Dear Diana:
By now, I am guessing that you’ve heard the news: Your foray into 1984 was… how shall I put it?… a bust. It’s not all your fault! Who sets a feminist superhero movie in 1984 and doesn’t expect some bizarro cultural blunders? I mean, it is the year that brought us that Tom Hank’s – Daryl Hannah masterpiece Splash, in which the female lead appears unwittingly naked in public multiple times (because that’s funny, right?). 1984 also premiered the “power woman“-led sitcom Who’s the Boss? (When you have to ask who the boss is when it clearly is the woman, you know you have a problem with gender roles.)
Having actually lived through the 1980s, I find it hard to be nostalgic for those “simpler times” when catcalls were compliments and sexual harassment was something you learned to live with if you wanted to succeed. It was the kind of era when Wonder Woman was more sex object than superhero.
Since Wonder Woman 3 is already in the works, I thought I’d do you a solid, Diana, and share with you some of the insights that American women have gained since 1984. Hopefully, you will be able to fast-forward on the female empowerment journey before you start shooting the next film. Here goes:
1. You can’t the save the world until you save yourself.
I get that an unresolved past is kind of a superhero thing, but the trope is broke. Your mom disappeared when you were a little kid to “save the world” and how did that work out? Does the world seem saved to you? No. Instead, she burned into your psyche that anyone you love and depend on in the universe will ultimately abandon you in order to save strangers who won’t appreciate it, turn on them, and ultimately screw the place up even more so that their offspring can repeat the cycle of dysfunction. Co-dependent no more!
It’s time to break the cycle by setting some boundaries, Diana. When a narcissistic televisual-capitalist tries to take over the world, is it really necessary for you to jump in an invisible plane and jet over to the Middle East to confront him? Instead, consider taking some “me time” to ask yourself: What does Diana need? (See #2, below, before you answer that because it’s not your deadish boyfriend.)

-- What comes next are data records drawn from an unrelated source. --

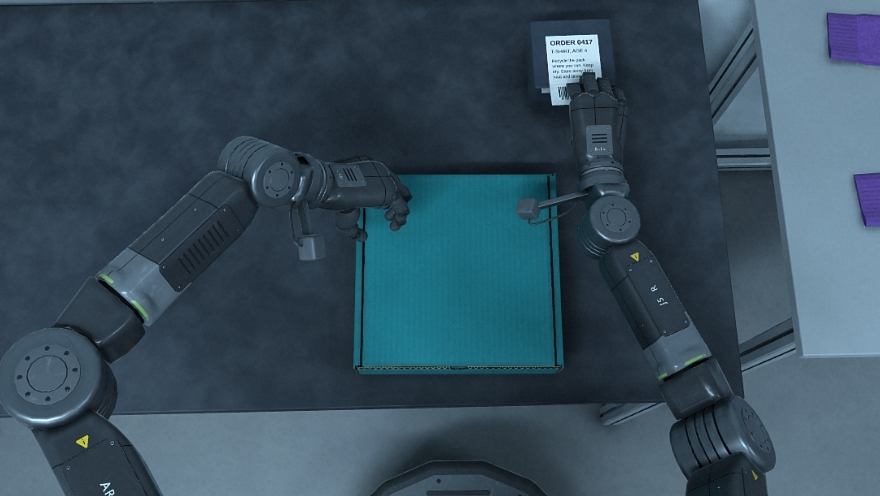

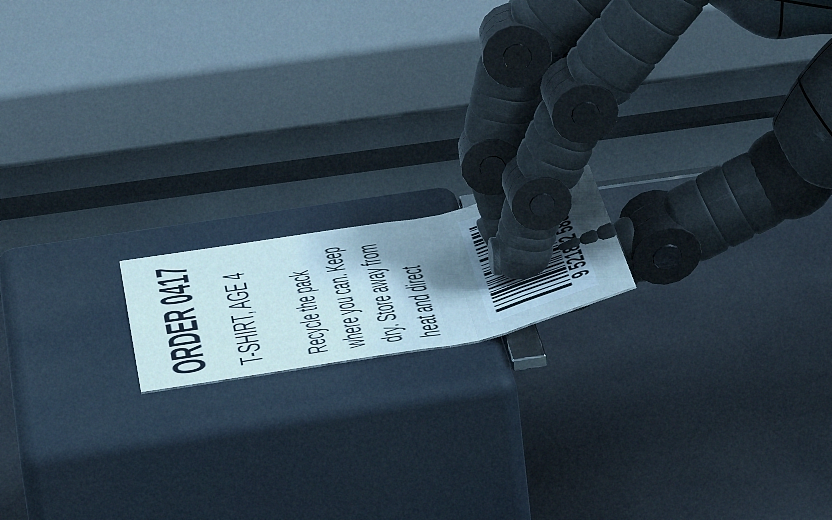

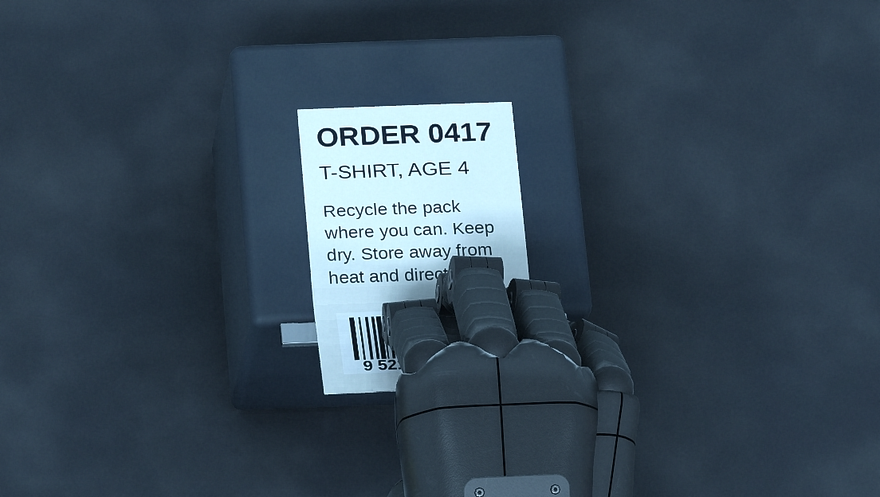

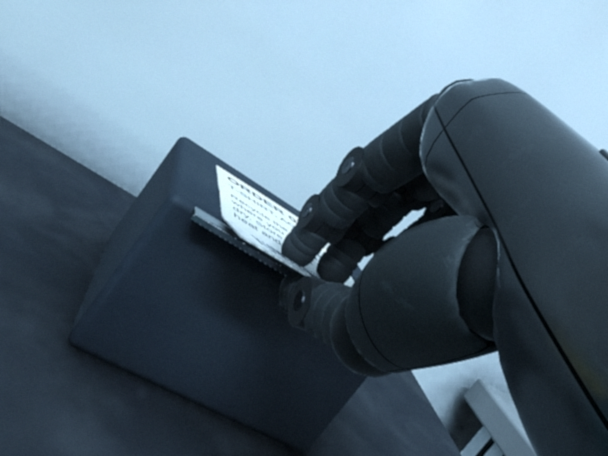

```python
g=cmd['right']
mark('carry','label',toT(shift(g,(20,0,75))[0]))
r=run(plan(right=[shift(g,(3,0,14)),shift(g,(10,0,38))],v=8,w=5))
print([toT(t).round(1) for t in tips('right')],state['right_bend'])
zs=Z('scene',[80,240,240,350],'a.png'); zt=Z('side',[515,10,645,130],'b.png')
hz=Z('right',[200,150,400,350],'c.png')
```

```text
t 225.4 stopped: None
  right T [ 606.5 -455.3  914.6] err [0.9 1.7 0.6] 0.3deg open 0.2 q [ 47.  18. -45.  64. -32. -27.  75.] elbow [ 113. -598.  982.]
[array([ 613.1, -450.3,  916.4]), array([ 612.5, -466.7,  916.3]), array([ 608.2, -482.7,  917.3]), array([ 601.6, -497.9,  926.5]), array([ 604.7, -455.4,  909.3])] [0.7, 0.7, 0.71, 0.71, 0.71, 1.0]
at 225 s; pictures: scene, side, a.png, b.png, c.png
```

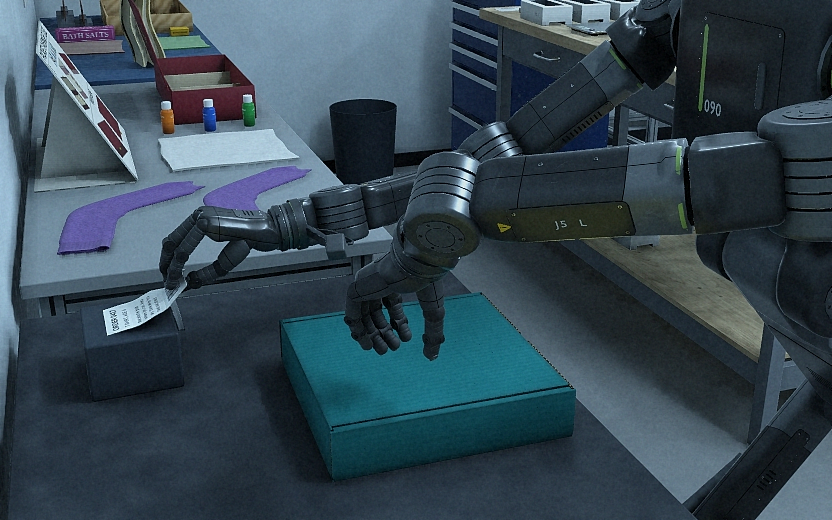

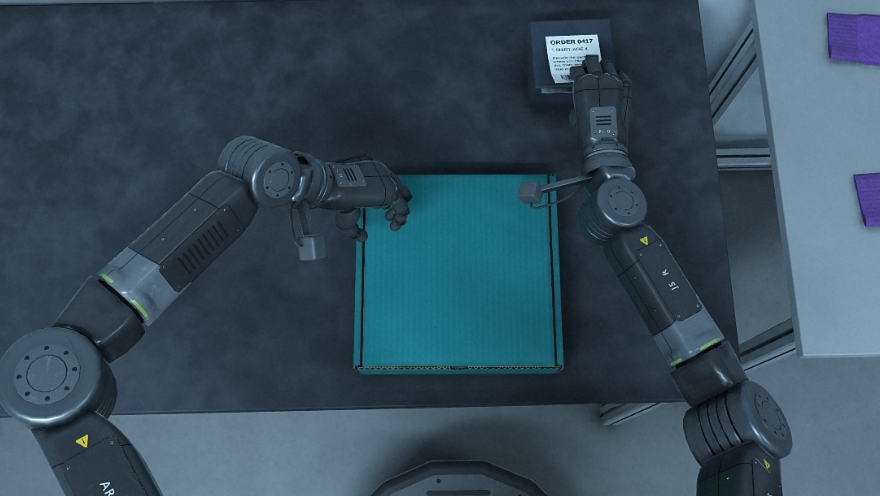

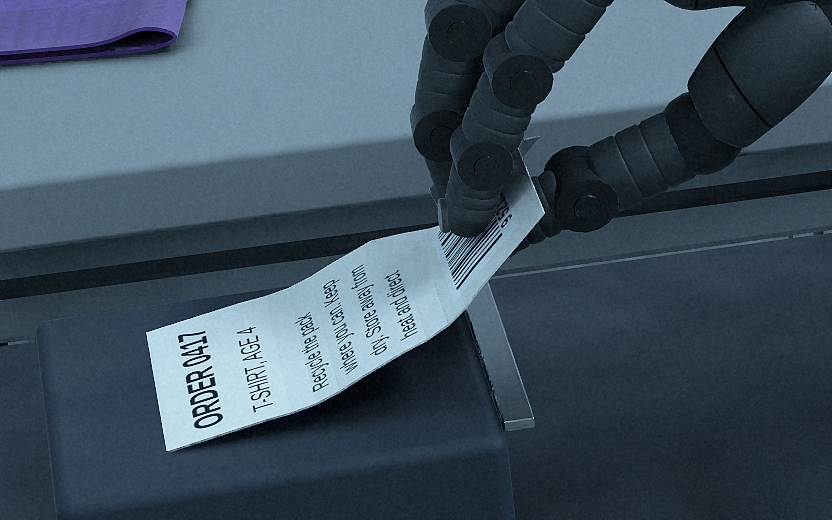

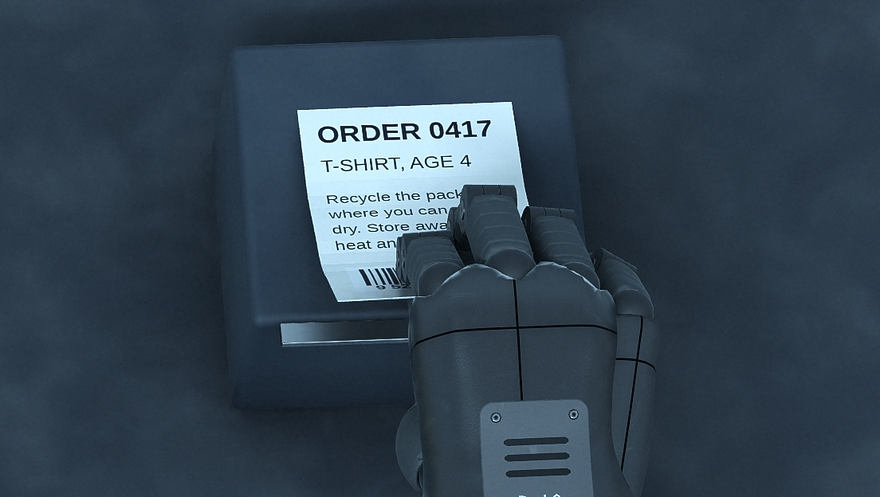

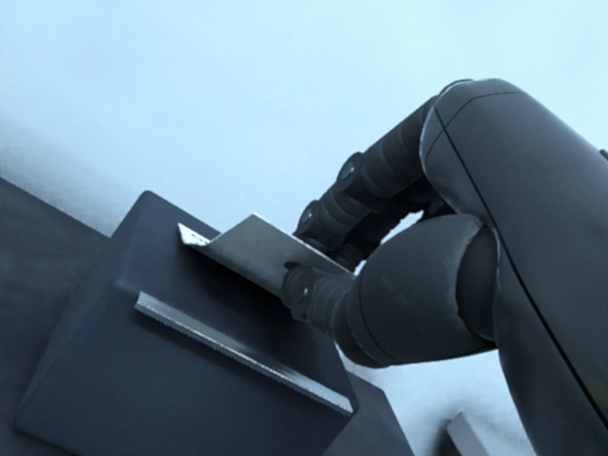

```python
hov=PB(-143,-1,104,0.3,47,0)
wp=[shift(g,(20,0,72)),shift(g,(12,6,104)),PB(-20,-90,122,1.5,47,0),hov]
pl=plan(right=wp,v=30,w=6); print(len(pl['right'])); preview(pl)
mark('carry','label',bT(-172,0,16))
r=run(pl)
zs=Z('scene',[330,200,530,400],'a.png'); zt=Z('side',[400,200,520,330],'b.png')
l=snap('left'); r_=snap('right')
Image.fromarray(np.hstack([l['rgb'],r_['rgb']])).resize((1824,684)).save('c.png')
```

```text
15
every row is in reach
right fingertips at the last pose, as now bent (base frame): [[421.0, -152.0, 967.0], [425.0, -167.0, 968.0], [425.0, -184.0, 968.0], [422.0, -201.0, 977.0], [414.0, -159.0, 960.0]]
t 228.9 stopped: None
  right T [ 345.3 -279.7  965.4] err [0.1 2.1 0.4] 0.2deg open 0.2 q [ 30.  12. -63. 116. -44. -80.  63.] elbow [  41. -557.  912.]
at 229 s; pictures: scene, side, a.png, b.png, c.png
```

2. It’s clinical depression, not a missing boyfriend.
You rarely go out socially, you have no close friends, things that used to spark joy like lassoing crooks at the mall leave you feeling listless and sad. I know you think it is because you have been missing your boyfriend for decades. And that may have been what started this cycle. But what you suffer from, Diana, isn’t lonely girl syndrome. It’s clinical depression. You are only two years away from the beginning of a pharmaceutical and cultural breakthrough. When Prozac hits the market in 1986, people will stop hiding their depression and be able to seek out treatment.
Stigma around mental illness is one of the leading reasons people don’t seek out treatment. You are a superhero! You battle stereotypes and cultural oppression! Don’t displace your real mental health needs onto a false narrative of lost love. Get the help you deserve.
Want to learn more? Check out this ad for Zoloft, another anti-depressant from 2001:
3. It’s your invisible jet, so fly it.
As a kid, you fearlessly leapt onto the back of racing stallions and dove from great heights into the open sea. Hell girl, you even defied General Antiope! But by 1984, when your ghostish pilot boyfriend shows up, you take the passenger seat of life? And then you gaze out the “windows” while he weaves elementary-school-level poetry about being one with the air?
Wake up! You are a m-f-ing superhero! Get behind the controls and fly that plane! I hate to play the comic-geek-origins-card, but don’t you remember that your mother originally gifted you that plane when you set off for the WWII version of “Man’s World”? You were able to use your tiara to make the jet appear and control the plane with your mind. So why would you just hand your ride over to Steve? If you think it’s going to get him to love you enough to stay in 1984, please see advice item #1, above.

This all comes dangerously close to the “I made that bitch famous” practice of men claiming or getting credit for women’s accomplishments. No. You are Wonder Woman. Demand your herstory!
4. Stop apologizing for other people’s bad choices.
In your showdown with Barbara/Cheetah, you apologize for electrocuting her into submission when she refuses to renounce her wish. If anyone had anything to apologize for during this scene it was the production team that thought a CGI-generated cheetah would look badass in the year following the horror movie that was Cats. You took the action necessary in the situation. Don’t apologize!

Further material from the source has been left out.